Pode a neuro-educação relegitimar a pedagogia?*

No mundo actual, que se diz «horizontal» e resistente à verticalidade hierárquica, em nome da democracia e da igualdade, a negação da dimensão pedagógica na relação de ensino, já não é sustentável, a não ser que se retome a retórica dos defensores da ordem antiga ou que se proceda abertamente à selecção dos alunos em fileiras estanques e hierárquicas, que é a agenda fundamental dos partidos de direita. É por isso que uma das formas de reintegrar esta dimensão pedagógica sem aludir às noções legadas pela história da pedagogia é recorrer à «ciência» e aos lugares-comuns pedagógicos da neuro-educação, como se fossem uma descoberta recente.

Quais são os contributos e os conceitos-chave da neuro-educação? […] Os seus credos didácticos limitam-se, de facto, às primeiras aprendizagens, cuja actividade neuronal é acompanhada e cujas funções são decifradas: a linguagem oral, a leitura e a escrita, o cálculo e a aritmética são os principais alvos da prescrição «neuro». As aquisições mais complexas, características da escolaridade posterior, já não são objecto de uma prescrição pedagógica detalhada, porque permanecem misteriosas para a investigação neurocognitiva.
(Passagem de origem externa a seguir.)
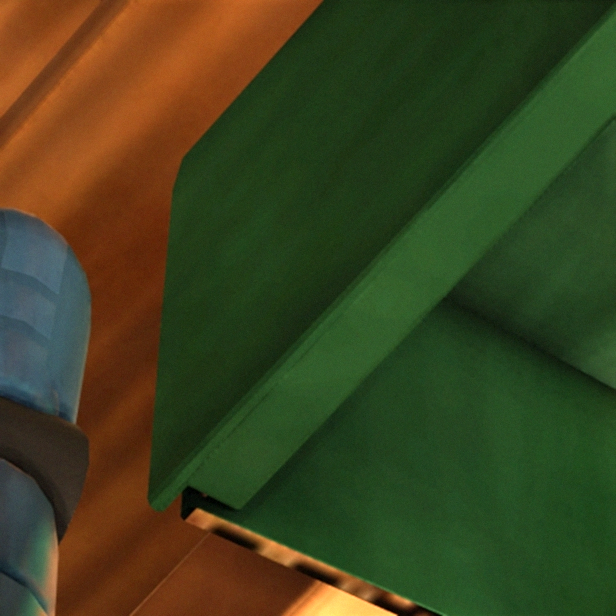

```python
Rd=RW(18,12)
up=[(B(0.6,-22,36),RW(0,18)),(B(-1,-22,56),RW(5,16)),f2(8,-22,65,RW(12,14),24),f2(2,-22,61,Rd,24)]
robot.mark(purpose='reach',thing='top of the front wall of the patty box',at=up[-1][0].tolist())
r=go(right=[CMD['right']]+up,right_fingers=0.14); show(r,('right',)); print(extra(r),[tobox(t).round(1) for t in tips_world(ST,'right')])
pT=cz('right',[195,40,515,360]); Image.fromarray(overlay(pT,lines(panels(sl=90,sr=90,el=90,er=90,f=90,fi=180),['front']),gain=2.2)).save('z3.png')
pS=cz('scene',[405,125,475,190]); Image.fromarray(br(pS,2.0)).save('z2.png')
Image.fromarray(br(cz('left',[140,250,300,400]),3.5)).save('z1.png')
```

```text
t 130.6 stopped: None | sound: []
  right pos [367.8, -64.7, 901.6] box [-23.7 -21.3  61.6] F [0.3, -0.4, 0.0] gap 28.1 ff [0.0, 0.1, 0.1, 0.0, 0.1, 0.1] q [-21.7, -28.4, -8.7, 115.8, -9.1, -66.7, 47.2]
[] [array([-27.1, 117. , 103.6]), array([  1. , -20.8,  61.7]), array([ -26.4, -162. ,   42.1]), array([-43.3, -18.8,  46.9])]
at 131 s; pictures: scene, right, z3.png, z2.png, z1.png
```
É a constatação de Stanislas Dehaene: «Não compreendemos [...] como [as mudanças nos neurónios e no seu ambiente] implementam as aprendizagens mais elaboradas, baseadas na “linguagem do pensamento”, a combinação de conceitos específicos da espécie humana. [...] Não existe um modelo realmente satisfatório das redes neuronais subjacentes à aquisição da linguagem ou das regras matemáticas. Passar da sinapse às regras simbólicas que aprendemos nas aulas de matemática continua a ser, atualmente, um desafio». É por isso que, para o resto da escola do 1º. ciclo, a partir do 2º ou 3º ano, as prescrições «neuro» continuam a ser muito gerais e não vão ao cerne dos conteúdos e das tarefas escolares reais.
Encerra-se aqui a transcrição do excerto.